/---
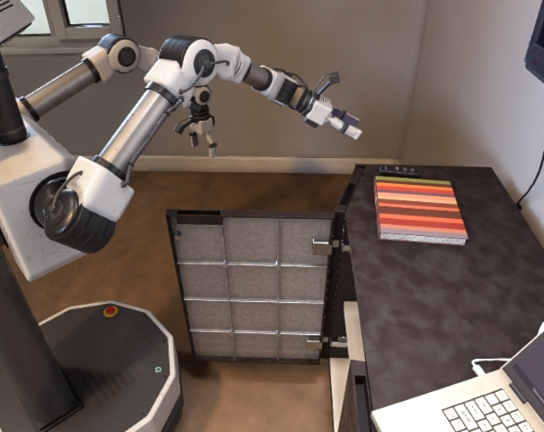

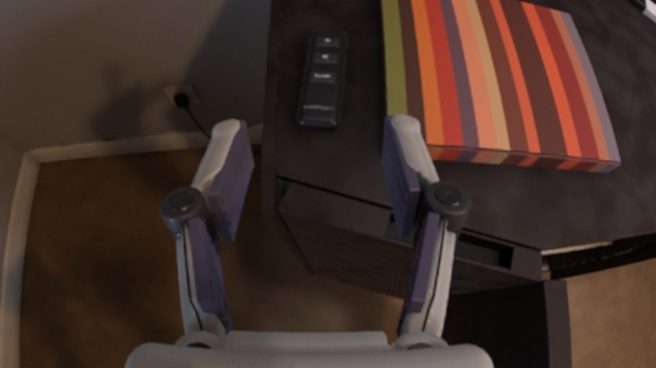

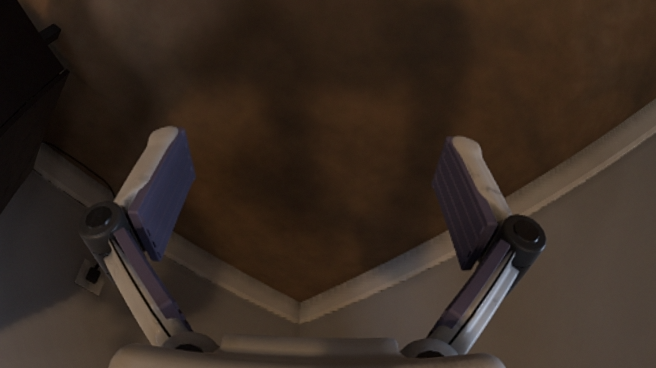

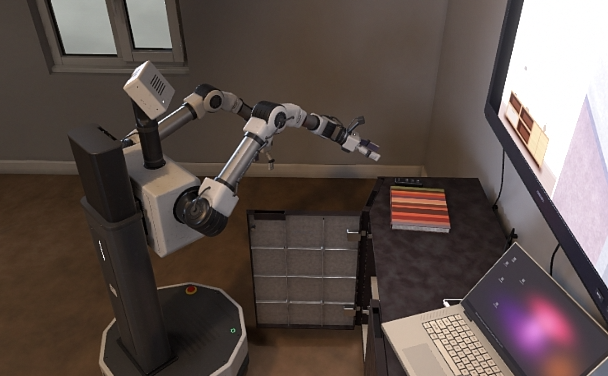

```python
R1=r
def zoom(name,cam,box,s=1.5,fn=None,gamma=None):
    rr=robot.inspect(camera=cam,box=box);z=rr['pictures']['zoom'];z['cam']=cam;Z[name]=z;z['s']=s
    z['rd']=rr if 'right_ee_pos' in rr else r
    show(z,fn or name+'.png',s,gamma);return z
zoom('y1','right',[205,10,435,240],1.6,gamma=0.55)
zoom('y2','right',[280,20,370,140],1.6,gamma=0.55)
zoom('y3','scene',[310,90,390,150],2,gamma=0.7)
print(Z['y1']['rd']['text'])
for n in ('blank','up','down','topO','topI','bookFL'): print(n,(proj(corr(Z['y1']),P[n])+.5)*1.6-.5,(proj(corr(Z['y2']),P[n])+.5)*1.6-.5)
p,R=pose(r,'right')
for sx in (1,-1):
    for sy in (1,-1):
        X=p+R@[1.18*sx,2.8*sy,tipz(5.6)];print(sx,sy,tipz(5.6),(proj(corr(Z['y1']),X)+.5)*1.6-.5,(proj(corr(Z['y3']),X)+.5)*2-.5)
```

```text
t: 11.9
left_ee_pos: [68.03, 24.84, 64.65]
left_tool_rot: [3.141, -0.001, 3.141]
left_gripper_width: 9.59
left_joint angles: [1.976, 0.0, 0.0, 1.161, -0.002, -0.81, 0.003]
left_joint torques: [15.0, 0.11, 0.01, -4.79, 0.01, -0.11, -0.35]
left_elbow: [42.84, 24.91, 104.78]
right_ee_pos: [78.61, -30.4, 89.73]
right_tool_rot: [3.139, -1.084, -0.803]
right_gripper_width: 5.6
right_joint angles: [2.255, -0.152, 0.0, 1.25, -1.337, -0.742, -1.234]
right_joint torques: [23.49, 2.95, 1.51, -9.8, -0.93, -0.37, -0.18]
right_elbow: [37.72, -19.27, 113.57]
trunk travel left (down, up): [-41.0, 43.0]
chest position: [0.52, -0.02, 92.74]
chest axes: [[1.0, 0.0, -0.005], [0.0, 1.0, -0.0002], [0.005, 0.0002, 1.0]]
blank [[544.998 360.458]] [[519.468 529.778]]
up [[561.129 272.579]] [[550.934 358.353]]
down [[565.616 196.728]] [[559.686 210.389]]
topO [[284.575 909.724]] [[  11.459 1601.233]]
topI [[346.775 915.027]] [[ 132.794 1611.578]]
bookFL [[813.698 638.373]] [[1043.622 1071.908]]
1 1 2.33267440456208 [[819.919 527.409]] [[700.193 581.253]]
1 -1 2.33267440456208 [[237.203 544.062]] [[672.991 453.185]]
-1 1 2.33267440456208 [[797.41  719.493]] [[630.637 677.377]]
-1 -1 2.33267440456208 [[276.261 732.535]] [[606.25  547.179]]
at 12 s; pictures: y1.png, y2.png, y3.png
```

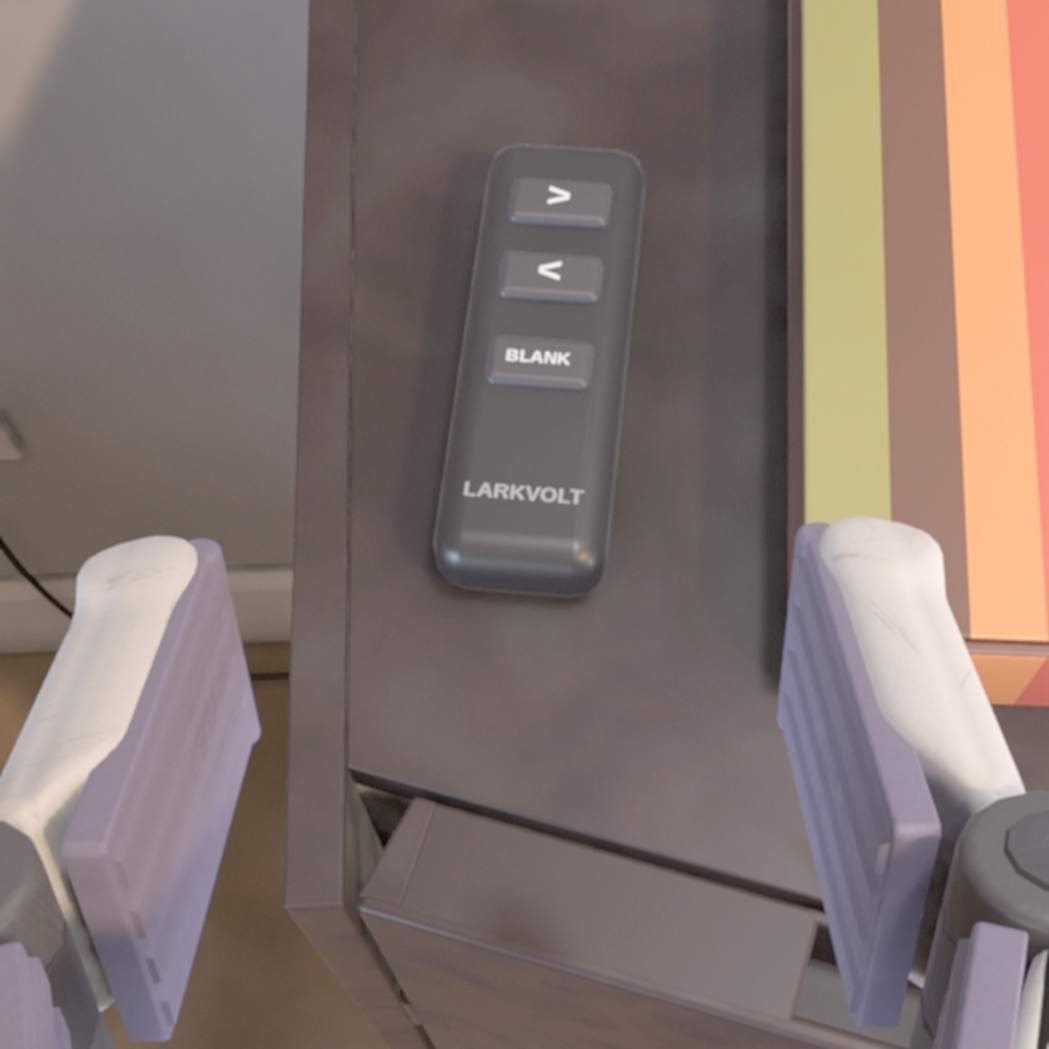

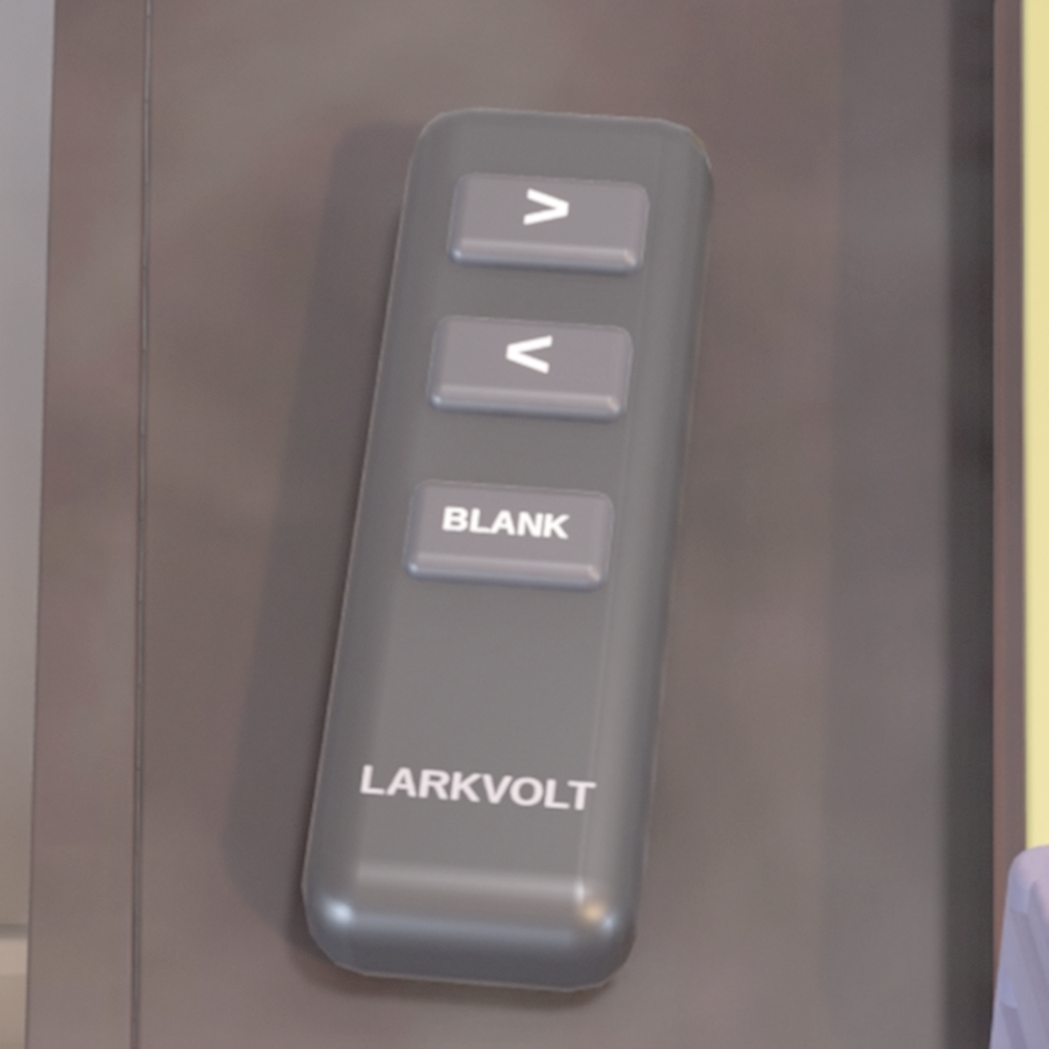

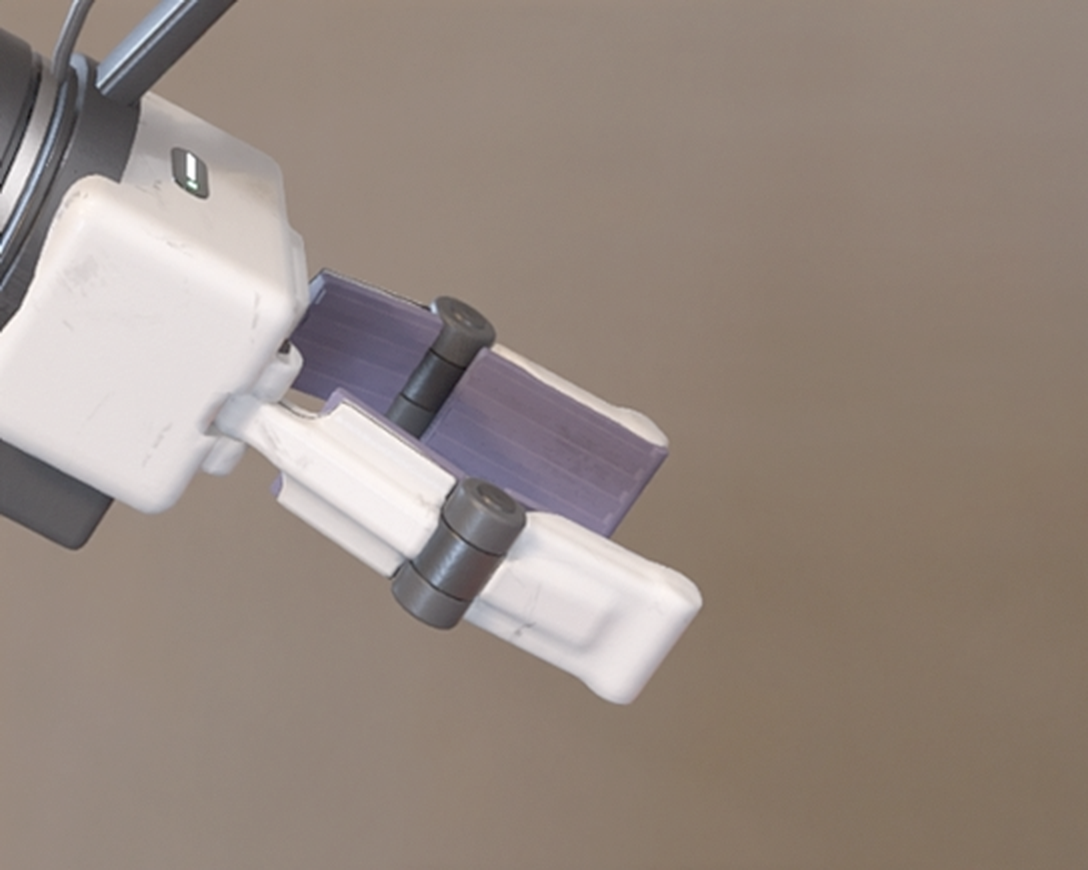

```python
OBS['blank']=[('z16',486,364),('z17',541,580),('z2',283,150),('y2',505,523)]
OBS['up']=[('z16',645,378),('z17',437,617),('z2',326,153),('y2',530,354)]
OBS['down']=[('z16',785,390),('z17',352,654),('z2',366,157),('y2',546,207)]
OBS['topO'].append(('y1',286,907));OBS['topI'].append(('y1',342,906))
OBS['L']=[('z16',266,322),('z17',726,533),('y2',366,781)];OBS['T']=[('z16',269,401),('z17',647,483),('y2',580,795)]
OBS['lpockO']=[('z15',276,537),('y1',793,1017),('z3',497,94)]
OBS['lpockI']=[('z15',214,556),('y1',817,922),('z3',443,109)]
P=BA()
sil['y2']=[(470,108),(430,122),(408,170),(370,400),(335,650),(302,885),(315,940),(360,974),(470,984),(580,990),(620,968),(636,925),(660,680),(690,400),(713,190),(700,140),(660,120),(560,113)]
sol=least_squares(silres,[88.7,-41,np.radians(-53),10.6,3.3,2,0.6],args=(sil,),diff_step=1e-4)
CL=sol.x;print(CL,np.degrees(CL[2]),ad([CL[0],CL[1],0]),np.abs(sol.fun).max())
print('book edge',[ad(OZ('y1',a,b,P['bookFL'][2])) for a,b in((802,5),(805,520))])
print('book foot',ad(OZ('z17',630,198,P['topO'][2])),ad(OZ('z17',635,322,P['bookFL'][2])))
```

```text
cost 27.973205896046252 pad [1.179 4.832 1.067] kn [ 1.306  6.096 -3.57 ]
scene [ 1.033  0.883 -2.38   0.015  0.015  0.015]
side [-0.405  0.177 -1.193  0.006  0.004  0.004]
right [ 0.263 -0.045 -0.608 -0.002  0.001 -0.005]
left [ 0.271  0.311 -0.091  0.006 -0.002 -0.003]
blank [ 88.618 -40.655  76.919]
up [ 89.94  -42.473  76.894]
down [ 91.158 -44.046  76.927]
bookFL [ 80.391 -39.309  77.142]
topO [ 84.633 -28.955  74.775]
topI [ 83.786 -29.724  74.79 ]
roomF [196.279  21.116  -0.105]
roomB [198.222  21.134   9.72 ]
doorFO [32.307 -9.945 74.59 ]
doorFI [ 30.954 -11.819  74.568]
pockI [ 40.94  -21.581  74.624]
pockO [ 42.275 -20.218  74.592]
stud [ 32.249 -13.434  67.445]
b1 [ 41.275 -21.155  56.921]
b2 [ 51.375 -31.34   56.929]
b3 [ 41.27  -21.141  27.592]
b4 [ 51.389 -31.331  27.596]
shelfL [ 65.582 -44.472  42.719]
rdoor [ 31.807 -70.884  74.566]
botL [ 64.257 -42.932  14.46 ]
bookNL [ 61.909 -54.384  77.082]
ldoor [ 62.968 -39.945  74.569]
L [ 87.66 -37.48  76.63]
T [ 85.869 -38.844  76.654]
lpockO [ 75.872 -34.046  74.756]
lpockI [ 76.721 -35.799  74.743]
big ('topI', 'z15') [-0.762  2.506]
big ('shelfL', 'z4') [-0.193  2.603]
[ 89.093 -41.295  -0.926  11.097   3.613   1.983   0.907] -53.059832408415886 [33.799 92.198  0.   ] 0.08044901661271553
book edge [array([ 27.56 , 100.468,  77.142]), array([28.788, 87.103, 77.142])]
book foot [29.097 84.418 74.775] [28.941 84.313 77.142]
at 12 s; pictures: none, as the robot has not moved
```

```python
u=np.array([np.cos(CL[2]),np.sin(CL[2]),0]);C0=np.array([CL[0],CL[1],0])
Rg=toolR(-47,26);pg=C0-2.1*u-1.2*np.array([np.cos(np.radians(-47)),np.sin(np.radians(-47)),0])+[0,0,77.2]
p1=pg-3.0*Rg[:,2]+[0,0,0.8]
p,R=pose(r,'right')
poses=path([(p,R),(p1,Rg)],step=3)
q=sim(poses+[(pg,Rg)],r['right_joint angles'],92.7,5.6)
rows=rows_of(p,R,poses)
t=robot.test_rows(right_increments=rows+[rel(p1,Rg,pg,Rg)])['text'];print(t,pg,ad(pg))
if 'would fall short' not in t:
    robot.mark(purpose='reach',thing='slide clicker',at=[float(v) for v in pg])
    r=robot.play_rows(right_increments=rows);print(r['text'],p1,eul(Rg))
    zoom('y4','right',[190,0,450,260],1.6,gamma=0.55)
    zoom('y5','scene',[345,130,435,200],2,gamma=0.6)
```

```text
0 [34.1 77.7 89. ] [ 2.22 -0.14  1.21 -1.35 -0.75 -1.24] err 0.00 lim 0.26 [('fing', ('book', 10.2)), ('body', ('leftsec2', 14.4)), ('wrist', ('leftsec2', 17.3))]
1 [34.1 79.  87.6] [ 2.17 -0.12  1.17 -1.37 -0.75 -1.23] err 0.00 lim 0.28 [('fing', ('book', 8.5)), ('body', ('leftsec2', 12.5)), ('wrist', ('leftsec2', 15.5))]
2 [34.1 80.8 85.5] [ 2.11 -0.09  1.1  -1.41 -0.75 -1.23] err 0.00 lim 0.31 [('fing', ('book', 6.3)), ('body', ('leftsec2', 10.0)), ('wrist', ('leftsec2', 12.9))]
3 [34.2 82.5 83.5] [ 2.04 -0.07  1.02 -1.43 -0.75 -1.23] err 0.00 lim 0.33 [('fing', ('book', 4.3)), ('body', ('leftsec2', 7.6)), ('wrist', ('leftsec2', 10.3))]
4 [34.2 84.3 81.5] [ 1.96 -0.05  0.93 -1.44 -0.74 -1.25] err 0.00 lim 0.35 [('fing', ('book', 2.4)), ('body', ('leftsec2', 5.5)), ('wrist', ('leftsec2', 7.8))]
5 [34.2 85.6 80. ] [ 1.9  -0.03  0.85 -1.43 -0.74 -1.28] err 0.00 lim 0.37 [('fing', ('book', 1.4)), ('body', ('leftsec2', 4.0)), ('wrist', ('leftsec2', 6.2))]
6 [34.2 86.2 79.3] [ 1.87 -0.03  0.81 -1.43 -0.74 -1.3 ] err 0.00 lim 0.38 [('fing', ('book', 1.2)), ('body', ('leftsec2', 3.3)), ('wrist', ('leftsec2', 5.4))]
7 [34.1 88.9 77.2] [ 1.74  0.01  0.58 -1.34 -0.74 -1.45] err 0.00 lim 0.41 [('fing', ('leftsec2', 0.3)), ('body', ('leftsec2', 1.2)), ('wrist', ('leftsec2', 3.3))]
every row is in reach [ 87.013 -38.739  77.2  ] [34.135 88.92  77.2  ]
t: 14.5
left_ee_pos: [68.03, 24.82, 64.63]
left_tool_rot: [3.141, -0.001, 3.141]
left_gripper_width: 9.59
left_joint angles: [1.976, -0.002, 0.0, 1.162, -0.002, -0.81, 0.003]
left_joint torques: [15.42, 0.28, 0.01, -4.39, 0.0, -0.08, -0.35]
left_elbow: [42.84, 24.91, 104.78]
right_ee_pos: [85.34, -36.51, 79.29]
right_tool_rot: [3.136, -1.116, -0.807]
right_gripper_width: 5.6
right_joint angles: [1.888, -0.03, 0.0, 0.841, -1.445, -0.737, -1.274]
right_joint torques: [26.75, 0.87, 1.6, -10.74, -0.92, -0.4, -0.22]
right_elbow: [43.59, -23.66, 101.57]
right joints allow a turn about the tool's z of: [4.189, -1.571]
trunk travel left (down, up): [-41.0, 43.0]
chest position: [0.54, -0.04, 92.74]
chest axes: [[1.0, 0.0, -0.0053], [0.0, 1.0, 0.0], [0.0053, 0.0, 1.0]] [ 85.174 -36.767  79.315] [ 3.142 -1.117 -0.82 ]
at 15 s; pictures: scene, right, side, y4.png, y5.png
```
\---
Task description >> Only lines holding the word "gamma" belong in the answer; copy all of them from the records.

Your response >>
def zoom(name,cam,box,s=1.5,fn=None,gamma=None):
    show(z,fn or name+'.png',s,gamma);return z
zoom('y1','right',[205,10,435,240],1.6,gamma=0.55)
zoom('y2','right',[280,20,370,140],1.6,gamma=0.55)
zoom('y3','scene',[310,90,390,150],2,gamma=0.7)
    zoom('y4','right',[190,0,450,260],1.6,gamma=0.55)
    zoom('y5','scene',[345,130,435,200],2,gamma=0.6)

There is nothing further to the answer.